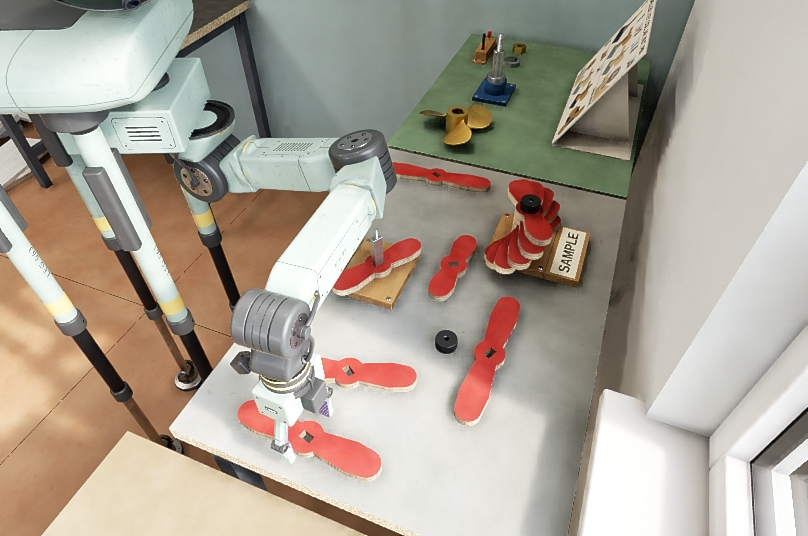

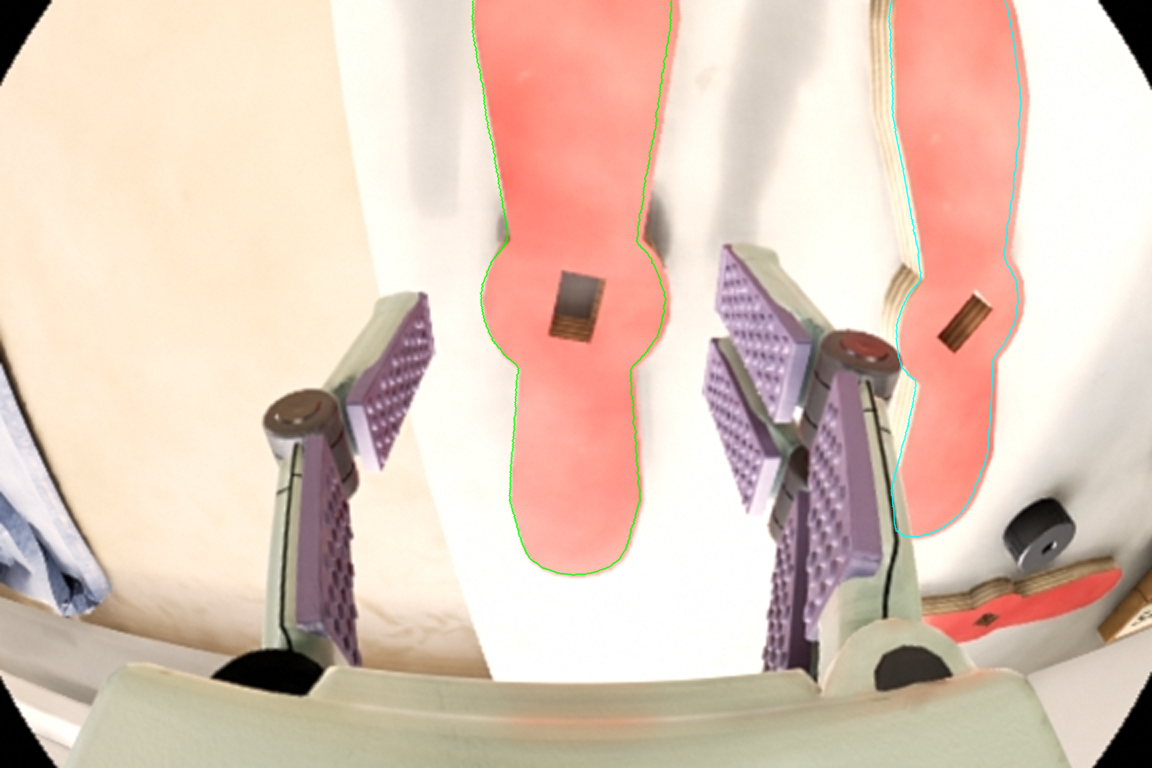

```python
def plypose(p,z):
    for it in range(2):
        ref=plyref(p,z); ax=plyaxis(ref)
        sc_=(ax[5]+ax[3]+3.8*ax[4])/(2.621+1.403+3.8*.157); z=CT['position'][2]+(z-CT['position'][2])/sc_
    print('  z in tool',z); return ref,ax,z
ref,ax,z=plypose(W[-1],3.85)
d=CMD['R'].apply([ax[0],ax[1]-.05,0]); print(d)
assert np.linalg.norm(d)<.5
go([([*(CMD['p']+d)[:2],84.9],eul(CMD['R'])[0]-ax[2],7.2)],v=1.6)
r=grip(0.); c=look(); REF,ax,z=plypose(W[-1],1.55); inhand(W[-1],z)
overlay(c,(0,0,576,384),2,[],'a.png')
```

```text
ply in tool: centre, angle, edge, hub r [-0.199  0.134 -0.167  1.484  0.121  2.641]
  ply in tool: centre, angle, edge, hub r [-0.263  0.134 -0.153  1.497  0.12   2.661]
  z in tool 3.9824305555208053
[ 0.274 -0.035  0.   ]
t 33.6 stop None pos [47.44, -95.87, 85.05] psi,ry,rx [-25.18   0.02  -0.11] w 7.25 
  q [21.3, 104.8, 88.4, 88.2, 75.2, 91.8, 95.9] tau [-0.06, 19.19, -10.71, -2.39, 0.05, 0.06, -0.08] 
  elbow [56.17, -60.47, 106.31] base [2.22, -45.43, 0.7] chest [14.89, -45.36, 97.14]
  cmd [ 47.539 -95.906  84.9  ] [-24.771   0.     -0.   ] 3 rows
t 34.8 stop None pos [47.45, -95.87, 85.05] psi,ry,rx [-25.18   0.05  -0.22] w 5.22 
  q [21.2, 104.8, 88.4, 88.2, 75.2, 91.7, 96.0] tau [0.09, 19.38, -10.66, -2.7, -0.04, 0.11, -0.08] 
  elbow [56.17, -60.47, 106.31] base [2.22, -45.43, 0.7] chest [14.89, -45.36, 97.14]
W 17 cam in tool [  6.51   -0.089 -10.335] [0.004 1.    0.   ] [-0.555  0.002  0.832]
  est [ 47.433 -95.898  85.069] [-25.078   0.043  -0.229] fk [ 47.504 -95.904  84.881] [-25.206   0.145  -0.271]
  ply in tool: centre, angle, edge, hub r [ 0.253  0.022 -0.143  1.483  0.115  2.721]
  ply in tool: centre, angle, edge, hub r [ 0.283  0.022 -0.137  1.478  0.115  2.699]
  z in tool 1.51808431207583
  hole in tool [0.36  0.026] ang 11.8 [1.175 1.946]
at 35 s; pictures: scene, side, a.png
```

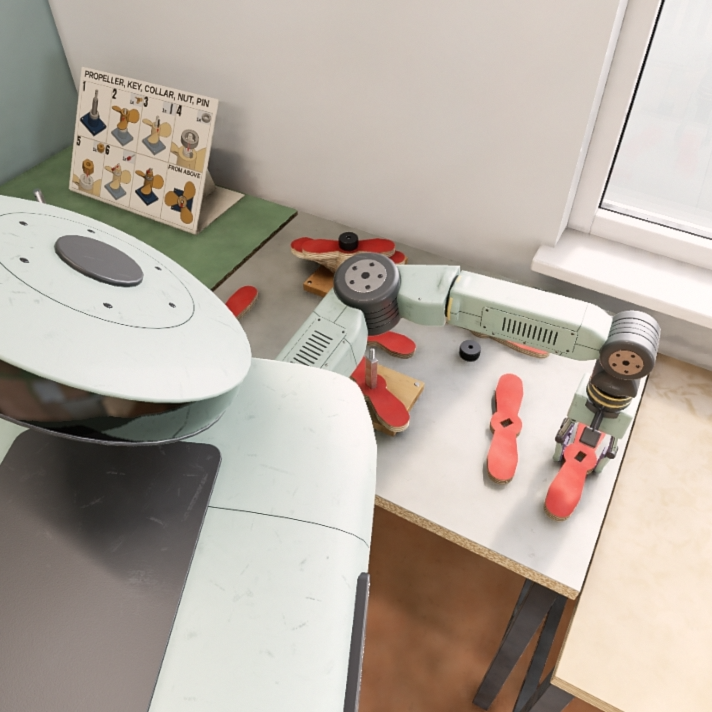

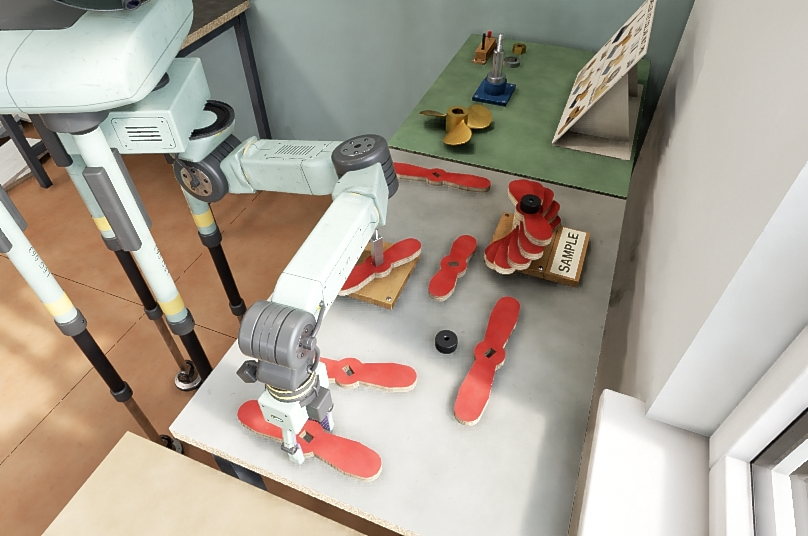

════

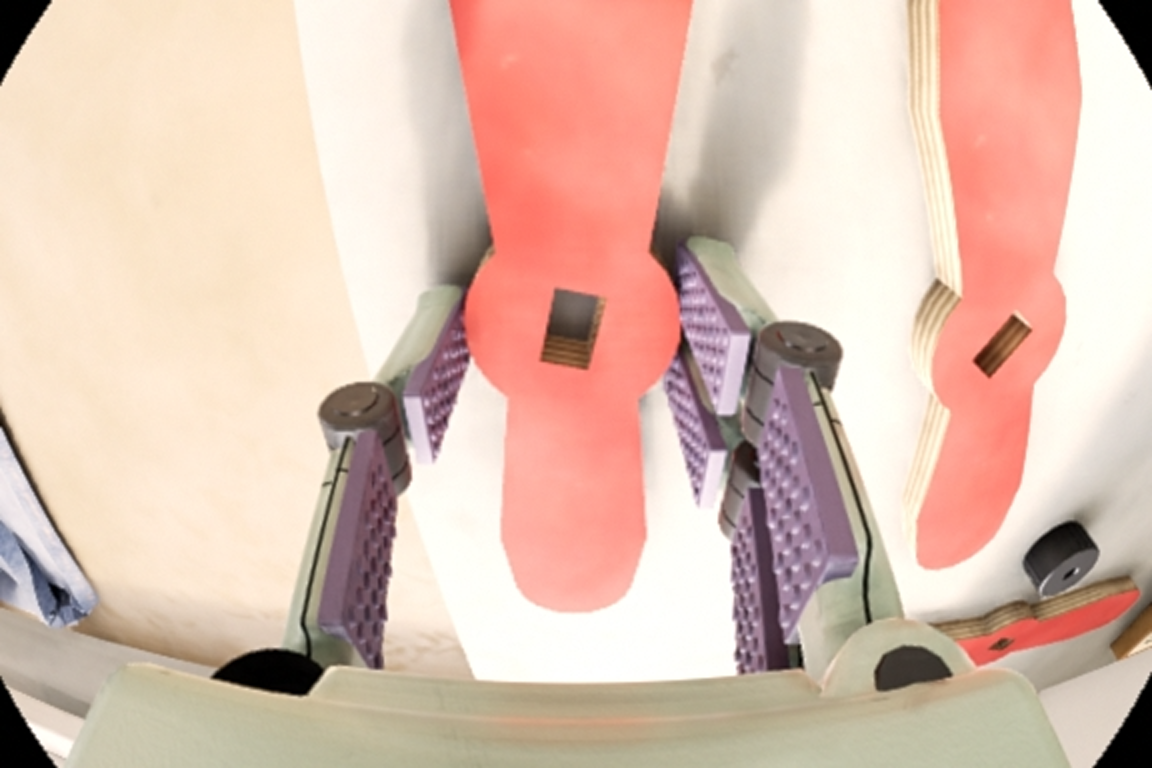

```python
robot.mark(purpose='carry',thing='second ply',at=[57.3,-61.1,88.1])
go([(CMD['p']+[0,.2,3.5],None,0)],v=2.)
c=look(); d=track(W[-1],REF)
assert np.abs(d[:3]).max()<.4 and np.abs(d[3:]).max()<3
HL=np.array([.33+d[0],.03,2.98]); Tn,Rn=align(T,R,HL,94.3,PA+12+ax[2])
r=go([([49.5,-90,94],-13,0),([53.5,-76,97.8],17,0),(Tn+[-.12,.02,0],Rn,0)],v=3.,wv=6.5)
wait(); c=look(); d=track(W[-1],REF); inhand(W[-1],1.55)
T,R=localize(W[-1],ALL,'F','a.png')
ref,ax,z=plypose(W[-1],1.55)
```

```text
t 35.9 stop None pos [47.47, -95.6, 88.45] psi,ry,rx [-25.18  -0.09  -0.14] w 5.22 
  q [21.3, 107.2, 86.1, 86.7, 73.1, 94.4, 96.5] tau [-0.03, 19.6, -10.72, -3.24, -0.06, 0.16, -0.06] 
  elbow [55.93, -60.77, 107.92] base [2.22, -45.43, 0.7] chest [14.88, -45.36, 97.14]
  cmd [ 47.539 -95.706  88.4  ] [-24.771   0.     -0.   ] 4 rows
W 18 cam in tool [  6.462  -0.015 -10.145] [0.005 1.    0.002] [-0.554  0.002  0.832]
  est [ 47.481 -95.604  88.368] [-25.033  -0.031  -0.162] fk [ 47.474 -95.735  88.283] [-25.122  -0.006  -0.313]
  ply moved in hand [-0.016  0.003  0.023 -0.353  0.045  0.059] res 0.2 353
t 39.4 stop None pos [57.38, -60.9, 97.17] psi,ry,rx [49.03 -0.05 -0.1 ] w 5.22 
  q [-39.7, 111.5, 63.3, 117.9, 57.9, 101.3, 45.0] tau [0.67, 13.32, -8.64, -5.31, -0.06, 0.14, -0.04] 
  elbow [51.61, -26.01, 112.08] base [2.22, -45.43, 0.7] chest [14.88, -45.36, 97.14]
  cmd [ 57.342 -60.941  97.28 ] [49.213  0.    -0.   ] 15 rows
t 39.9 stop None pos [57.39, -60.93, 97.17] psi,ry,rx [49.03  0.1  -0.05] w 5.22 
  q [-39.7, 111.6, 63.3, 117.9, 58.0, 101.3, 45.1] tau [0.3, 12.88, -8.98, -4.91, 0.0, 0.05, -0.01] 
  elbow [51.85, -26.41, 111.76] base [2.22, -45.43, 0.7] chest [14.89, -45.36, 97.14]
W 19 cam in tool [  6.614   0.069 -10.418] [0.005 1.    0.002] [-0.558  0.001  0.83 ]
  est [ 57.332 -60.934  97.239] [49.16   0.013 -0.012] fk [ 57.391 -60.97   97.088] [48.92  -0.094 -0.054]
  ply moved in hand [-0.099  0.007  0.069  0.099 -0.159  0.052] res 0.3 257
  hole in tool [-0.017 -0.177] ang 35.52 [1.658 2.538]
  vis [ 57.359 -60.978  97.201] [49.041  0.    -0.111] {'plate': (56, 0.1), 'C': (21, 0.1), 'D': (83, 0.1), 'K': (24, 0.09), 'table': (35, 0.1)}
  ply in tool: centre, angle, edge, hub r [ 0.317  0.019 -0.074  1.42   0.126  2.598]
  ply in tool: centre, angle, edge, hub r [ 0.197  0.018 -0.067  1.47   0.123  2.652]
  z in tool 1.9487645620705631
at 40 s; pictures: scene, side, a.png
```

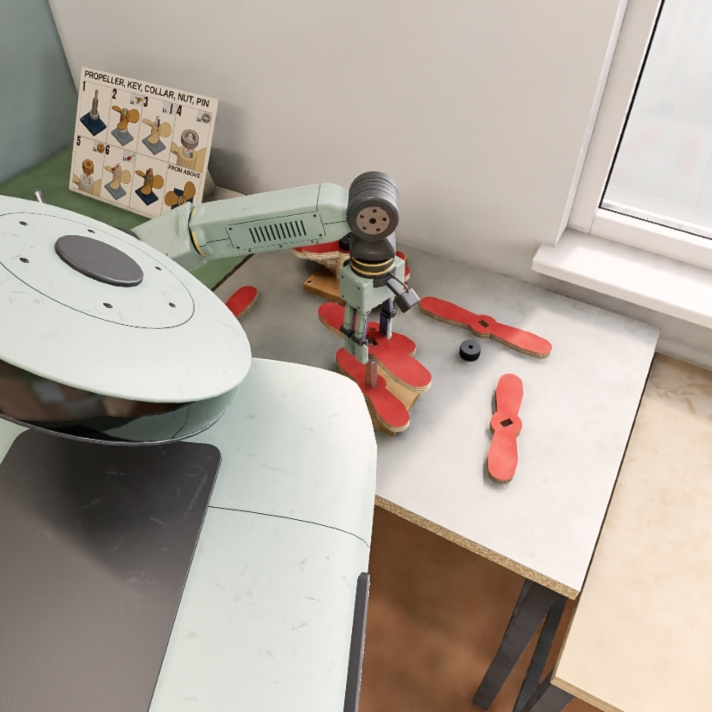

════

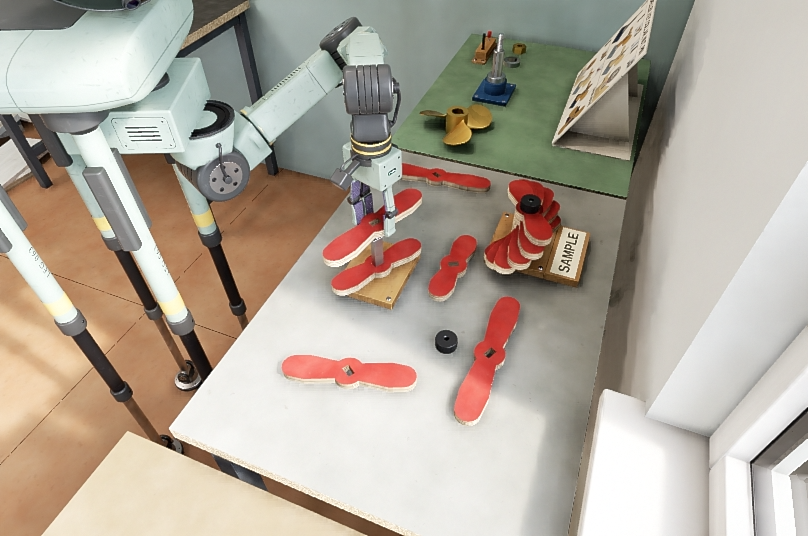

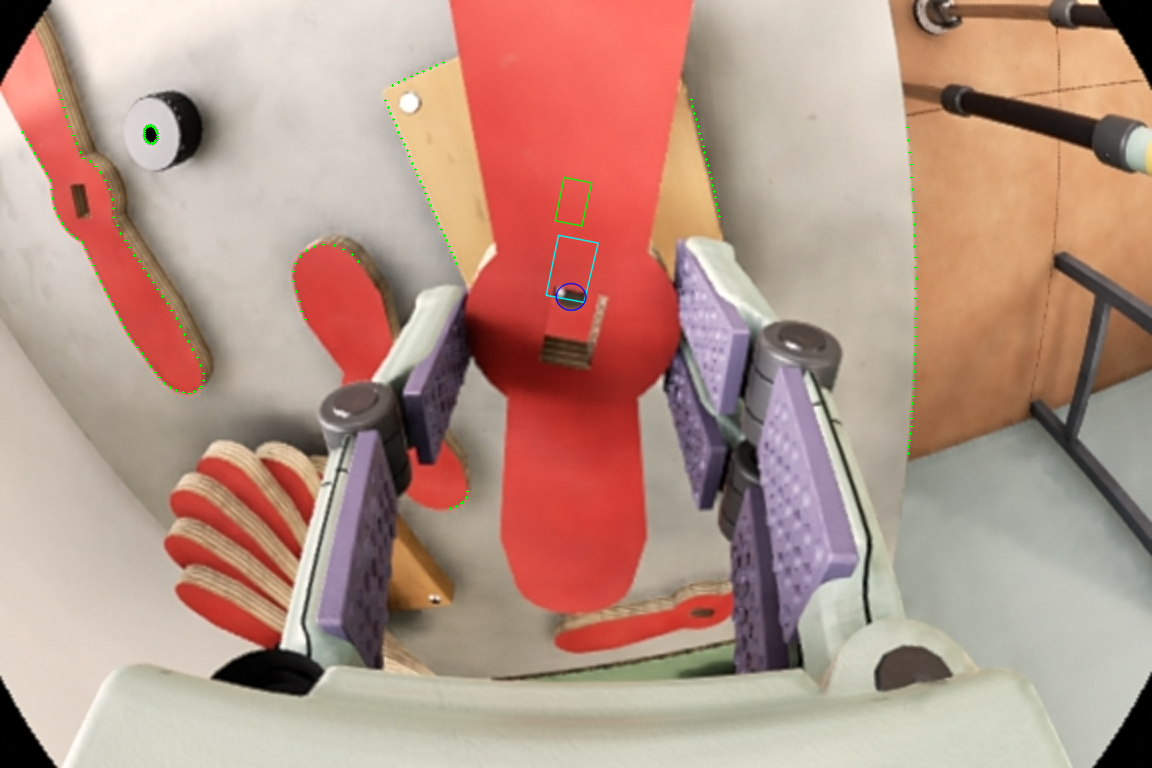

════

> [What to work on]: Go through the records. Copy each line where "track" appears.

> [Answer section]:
c=look(); d=track(W[-1],REF)
wait(); c=look(); d=track(W[-1],REF); inhand(W[-1],1.55)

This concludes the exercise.